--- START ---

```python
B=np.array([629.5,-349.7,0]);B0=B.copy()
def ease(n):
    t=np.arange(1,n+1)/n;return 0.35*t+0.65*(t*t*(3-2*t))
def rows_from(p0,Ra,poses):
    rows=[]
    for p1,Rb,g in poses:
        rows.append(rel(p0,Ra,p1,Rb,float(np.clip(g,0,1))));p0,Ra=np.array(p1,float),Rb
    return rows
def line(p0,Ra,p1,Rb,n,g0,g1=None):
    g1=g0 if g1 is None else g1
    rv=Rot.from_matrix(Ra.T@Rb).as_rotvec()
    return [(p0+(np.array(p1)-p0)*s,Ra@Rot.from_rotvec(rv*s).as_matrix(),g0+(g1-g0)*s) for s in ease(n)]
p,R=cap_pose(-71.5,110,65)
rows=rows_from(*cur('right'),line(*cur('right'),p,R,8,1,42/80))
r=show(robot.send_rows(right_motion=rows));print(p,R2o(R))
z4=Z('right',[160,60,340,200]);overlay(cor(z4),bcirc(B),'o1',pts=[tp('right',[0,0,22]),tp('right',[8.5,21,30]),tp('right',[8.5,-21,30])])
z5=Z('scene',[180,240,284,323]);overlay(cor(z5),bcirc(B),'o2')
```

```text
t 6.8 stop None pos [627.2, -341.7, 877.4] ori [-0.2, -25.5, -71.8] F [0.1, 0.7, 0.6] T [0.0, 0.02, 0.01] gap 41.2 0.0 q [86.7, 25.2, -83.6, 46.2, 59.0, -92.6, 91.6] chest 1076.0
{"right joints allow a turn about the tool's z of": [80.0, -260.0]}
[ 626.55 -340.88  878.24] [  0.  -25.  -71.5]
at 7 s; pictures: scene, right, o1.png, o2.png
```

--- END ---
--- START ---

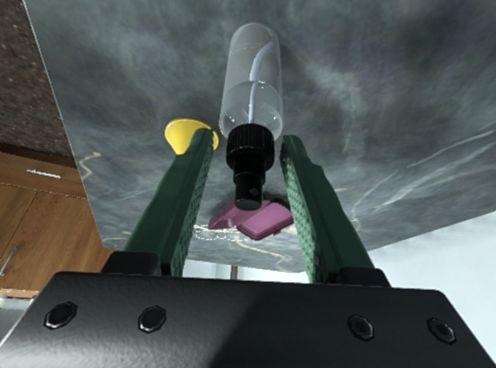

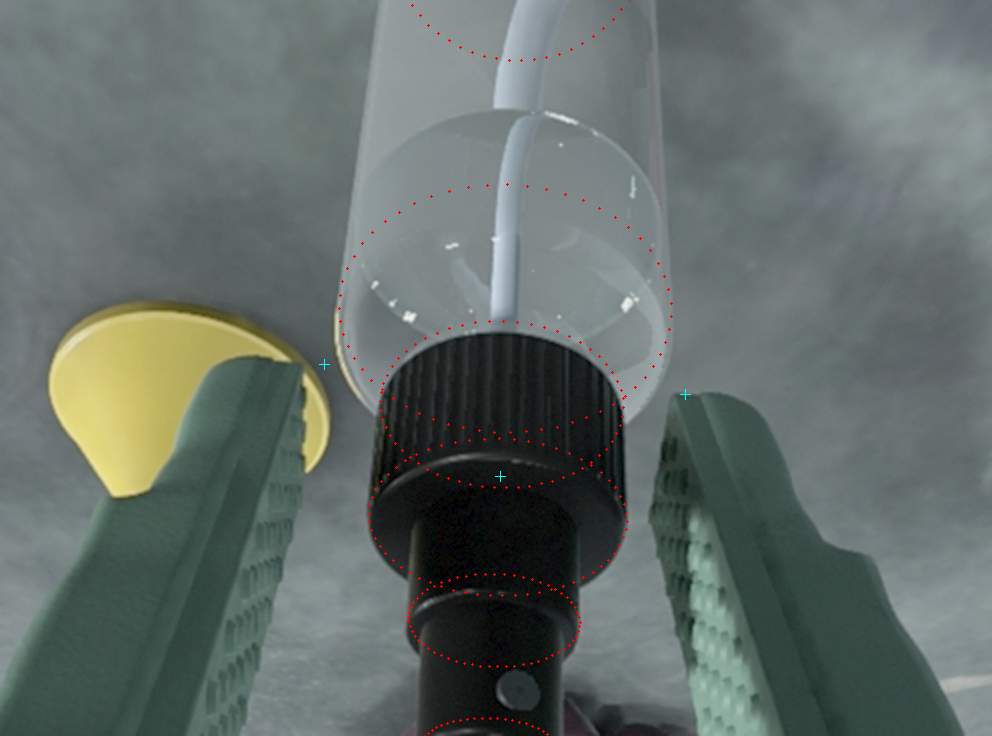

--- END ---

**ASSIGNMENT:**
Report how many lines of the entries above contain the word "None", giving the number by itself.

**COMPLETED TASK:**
3